この格子を外すは壁の石を外すのよりも、幾らか難しいかもしれない。イヤ、実際この格子を外すことが出来るようなら、何も壁を崩す必要は無いのだ。

 そうとすると、差し当たり手に入りそうなのは、毎日牢番が持ってくる鍋より外にない。鍋は勿論鉄だ。その中に肉汁を入れて持って来て、皿に移して立ち去るのだ。どうかその鍋をそのままここに置いて行かせるようにしなければならない。

 鍋に差し込んである取っ手は、長さが一尺《30cm》近くもあって、これも鉄製だからこの取っ手をしばしば借用することが出来れば、てこの変わりにすることも出来る。大抵の石ならば、これを間に入れて、こじ動かせば、抜けないということは無いだろう。

 ただの一夜でも、或いは一時間でも良いから、この鍋を置かせたい。置かせるには、又皿を壊すのが近道ではあるが、そうしばしば壊しては疑われる恐れも有るから、今度は日の暮れに、牢番が来た時に、躓(つまず)かなければならないような所に、その皿を出して置いた。

 計略が図に当たって、その晩、鍋を提げて格子の中に入って来た牢番は果たして自分で躓(つまず)いて皿を蹴飛ばし、再び使えないように砕いてしまった。彼は非常に怒ったけれど、自分の不注意だから仕方が無い。

 再び新しい皿を取りに帰ろうとするのを、友太郎は呼び止めて、「なあに、わざわざ皿を取って来てくださらなくても、私は鍋から直接頂きますよ。」牢番は土牢の入り口を降りたり、上ったりする面倒が助かるのを喜んで、「そうだ、鍋のまま置いて行こう。」と言い、少しも疑わずに立ち去った。

 この夜、友太郎はこの鍋の取っ手を抜いて、仕事をはかどらせたことは、今までの二日分にも勝った。かなり大きな石を、夜の明けるまでに又一つ抜き取った。

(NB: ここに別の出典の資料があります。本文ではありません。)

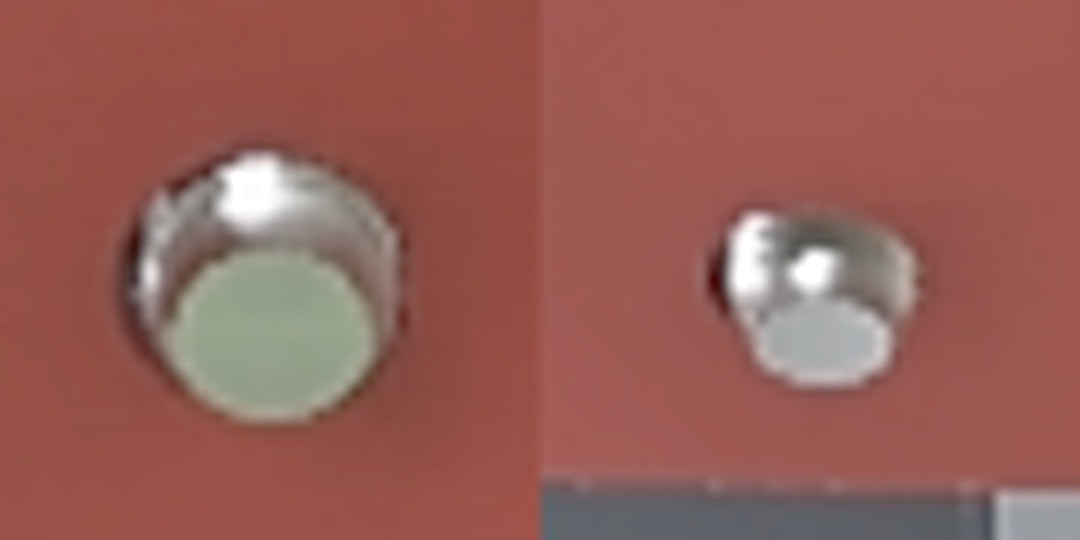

 夜の明けると共に、石を元のとおり差込、鍋の取っ手も元の通りに鍋につけ、、そうして寝台で壁の穴を隠し、その上に寝ていると、間もなく牢番が新しい鍋に肉汁を盛って来て、「お前のような乱暴な男に皿はあてがっては置けない。一週間のうちに二枚も砕くのだから、もし外の囚人にこのまねをされたら、政府の財政が破綻(はたん)してしまうことになる。」

 まさか、政府の財政が囚人の破損する皿のために影響を受けはしないが、牢番の懐には確かに影響するのだ。皿小鉢のような物は総て牢番の負担なのだ。
 「この古い方の鍋を皿の変わりにここに置いて置くことにするから、サア、肉汁をもこの鍋に入れて置くよ。」

 全く友太郎は神が自分の仕事を助けてくれているように思った。鍋を、ここに置ききりに置いてくれるとは何という幸せだろう。これで、もし、この穴を、壁の尽きるところまで掘り抜くことが出来ないなら、それは誰のせいでもない。自分の熱心さが足りないのだ。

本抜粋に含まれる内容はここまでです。